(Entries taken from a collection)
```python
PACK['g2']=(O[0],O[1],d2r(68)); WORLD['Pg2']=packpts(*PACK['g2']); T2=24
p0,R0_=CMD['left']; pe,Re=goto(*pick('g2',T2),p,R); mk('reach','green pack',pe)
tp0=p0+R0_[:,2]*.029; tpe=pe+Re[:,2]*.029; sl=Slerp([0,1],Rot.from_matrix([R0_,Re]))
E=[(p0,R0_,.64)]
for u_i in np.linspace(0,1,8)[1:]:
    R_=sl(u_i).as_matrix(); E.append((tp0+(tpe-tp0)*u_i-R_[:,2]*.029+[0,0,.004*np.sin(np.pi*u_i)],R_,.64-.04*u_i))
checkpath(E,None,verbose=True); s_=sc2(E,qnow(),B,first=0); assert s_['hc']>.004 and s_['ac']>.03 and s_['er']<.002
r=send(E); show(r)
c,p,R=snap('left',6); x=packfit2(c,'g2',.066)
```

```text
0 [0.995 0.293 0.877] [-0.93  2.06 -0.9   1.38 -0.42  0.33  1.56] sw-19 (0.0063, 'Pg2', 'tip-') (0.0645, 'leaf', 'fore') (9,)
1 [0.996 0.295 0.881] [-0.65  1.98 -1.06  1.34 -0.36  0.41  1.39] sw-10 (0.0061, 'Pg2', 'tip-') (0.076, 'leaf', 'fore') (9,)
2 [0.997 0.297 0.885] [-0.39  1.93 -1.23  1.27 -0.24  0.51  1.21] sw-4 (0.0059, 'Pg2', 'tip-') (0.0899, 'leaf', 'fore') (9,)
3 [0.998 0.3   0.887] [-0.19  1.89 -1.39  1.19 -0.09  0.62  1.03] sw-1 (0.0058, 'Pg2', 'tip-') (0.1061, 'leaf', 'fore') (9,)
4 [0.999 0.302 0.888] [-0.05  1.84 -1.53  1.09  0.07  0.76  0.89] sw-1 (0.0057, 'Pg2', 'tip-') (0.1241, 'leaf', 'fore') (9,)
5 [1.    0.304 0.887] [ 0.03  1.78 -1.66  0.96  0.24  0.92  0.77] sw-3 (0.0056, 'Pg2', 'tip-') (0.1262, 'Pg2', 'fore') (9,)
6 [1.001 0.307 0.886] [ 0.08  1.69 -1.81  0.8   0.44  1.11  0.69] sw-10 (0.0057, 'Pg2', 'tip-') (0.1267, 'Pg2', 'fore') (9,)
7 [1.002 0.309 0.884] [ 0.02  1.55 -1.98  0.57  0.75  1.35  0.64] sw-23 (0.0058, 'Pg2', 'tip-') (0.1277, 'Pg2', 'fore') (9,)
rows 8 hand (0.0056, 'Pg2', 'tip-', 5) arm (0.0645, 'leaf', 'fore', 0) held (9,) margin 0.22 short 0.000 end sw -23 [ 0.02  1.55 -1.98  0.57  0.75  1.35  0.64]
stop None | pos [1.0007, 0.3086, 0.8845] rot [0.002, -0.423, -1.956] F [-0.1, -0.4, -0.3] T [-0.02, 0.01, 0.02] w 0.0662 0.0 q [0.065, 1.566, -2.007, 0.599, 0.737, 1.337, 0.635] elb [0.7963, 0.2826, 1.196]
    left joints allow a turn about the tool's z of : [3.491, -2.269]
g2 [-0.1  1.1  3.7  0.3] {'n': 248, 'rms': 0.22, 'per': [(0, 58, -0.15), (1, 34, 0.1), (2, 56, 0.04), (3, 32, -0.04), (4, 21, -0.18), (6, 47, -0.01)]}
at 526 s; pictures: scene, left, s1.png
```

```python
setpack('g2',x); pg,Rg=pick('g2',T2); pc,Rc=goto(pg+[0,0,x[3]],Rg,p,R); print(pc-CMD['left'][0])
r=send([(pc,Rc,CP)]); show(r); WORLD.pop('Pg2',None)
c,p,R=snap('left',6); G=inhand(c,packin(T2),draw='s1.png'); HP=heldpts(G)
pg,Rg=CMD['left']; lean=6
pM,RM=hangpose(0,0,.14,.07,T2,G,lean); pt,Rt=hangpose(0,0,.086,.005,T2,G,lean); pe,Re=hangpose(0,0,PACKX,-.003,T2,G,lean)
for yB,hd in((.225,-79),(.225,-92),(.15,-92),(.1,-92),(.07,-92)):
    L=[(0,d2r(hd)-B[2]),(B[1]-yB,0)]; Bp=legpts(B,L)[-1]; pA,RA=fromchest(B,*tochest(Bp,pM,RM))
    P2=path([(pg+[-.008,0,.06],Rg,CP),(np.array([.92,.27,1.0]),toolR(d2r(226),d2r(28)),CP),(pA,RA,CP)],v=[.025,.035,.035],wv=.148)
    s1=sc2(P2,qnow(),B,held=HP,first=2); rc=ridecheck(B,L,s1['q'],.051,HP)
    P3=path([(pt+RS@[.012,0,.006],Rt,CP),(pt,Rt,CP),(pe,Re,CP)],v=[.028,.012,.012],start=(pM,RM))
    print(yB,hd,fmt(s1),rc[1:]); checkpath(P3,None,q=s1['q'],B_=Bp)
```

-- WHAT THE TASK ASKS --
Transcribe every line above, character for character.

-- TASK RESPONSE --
```python
PACK['g2']=(O[0],O[1],d2r(68)); WORLD['Pg2']=packpts(*PACK['g2']); T2=24
p0,R0_=CMD['left']; pe,Re=goto(*pick('g2',T2),p,R); mk('reach','green pack',pe)
tp0=p0+R0_[:,2]*.029; tpe=pe+Re[:,2]*.029; sl=Slerp([0,1],Rot.from_matrix([R0_,Re]))
E=[(p0,R0_,.64)]
for u_i in np.linspace(0,1,8)[1:]:
    R_=sl(u_i).as_matrix(); E.append((tp0+(tpe-tp0)*u_i-R_[:,2]*.029+[0,0,.004*np.sin(np.pi*u_i)],R_,.64-.04*u_i))
checkpath(E,None,verbose=True); s_=sc2(E,qnow(),B,first=0); assert s_['hc']>.004 and s_['ac']>.03 and s_['er']<.002
r=send(E); show(r)
c,p,R=snap('left',6); x=packfit2(c,'g2',.066)
```

```text
0 [0.995 0.293 0.877] [-0.93  2.06 -0.9   1.38 -0.42  0.33  1.56] sw-19 (0.0063, 'Pg2', 'tip-') (0.0645, 'leaf', 'fore') (9,)
1 [0.996 0.295 0.881] [-0.65  1.98 -1.06  1.34 -0.36  0.41  1.39] sw-10 (0.0061, 'Pg2', 'tip-') (0.076, 'leaf', 'fore') (9,)
2 [0.997 0.297 0.885] [-0.39  1.93 -1.23  1.27 -0.24  0.51  1.21] sw-4 (0.0059, 'Pg2', 'tip-') (0.0899, 'leaf', 'fore') (9,)
3 [0.998 0.3   0.887] [-0.19  1.89 -1.39  1.19 -0.09  0.62  1.03] sw-1 (0.0058, 'Pg2', 'tip-') (0.1061, 'leaf', 'fore') (9,)
4 [0.999 0.302 0.888] [-0.05  1.84 -1.53  1.09  0.07  0.76  0.89] sw-1 (0.0057, 'Pg2', 'tip-') (0.1241, 'leaf', 'fore') (9,)
5 [1.    0.304 0.887] [ 0.03  1.78 -1.66  0.96  0.24  0.92  0.77] sw-3 (0.0056, 'Pg2', 'tip-') (0.1262, 'Pg2', 'fore') (9,)
6 [1.001 0.307 0.886] [ 0.08  1.69 -1.81  0.8   0.44  1.11  0.69] sw-10 (0.0057, 'Pg2', 'tip-') (0.1267, 'Pg2', 'fore') (9,)
7 [1.002 0.309 0.884] [ 0.02  1.55 -1.98  0.57  0.75  1.35  0.64] sw-23 (0.0058, 'Pg2', 'tip-') (0.1277, 'Pg2', 'fore') (9,)
rows 8 hand (0.0056, 'Pg2', 'tip-', 5) arm (0.0645, 'leaf', 'fore', 0) held (9,) margin 0.22 short 0.000 end sw -23 [ 0.02  1.55 -1.98  0.57  0.75  1.35  0.64]
stop None | pos [1.0007, 0.3086, 0.8845] rot [0.002, -0.423, -1.956] F [-0.1, -0.4, -0.3] T [-0.02, 0.01, 0.02] w 0.0662 0.0 q [0.065, 1.566, -2.007, 0.599, 0.737, 1.337, 0.635] elb [0.7963, 0.2826, 1.196]
    left joints allow a turn about the tool's z of : [3.491, -2.269]
g2 [-0.1  1.1  3.7  0.3] {'n': 248, 'rms': 0.22, 'per': [(0, 58, -0.15), (1, 34, 0.1), (2, 56, 0.04), (3, 32, -0.04), (4, 21, -0.18), (6, 47, -0.01)]}
at 526 s; pictures: scene, left, s1.png
```

```python
setpack('g2',x); pg,Rg=pick('g2',T2); pc,Rc=goto(pg+[0,0,x[3]],Rg,p,R); print(pc-CMD['left'][0])
r=send([(pc,Rc,CP)]); show(r); WORLD.pop('Pg2',None)
c,p,R=snap('left',6); G=inhand(c,packin(T2),draw='s1.png'); HP=heldpts(G)
pg,Rg=CMD['left']; lean=6
pM,RM=hangpose(0,0,.14,.07,T2,G,lean); pt,Rt=hangpose(0,0,.086,.005,T2,G,lean); pe,Re=hangpose(0,0,PACKX,-.003,T2,G,lean)
for yB,hd in((.225,-79),(.225,-92),(.15,-92),(.1,-92),(.07,-92)):
    L=[(0,d2r(hd)-B[2]),(B[1]-yB,0)]; Bp=legpts(B,L)[-1]; pA,RA=fromchest(B,*tochest(Bp,pM,RM))
    P2=path([(pg+[-.008,0,.06],Rg,CP),(np.array([.92,.27,1.0]),toolR(d2r(226),d2r(28)),CP),(pA,RA,CP)],v=[.025,.035,.035],wv=.148)
    s1=sc2(P2,qnow(),B,held=HP,first=2); rc=ridecheck(B,L,s1['q'],.051,HP)
    P3=path([(pt+RS@[.012,0,.006],Rt,CP),(pt,Rt,CP),(pe,Re,CP)],v=[.028,.012,.012],start=(pM,RM))
    print(yB,hd,fmt(s1),rc[1:]); checkpath(P3,None,q=s1['q'],B_=Bp)
```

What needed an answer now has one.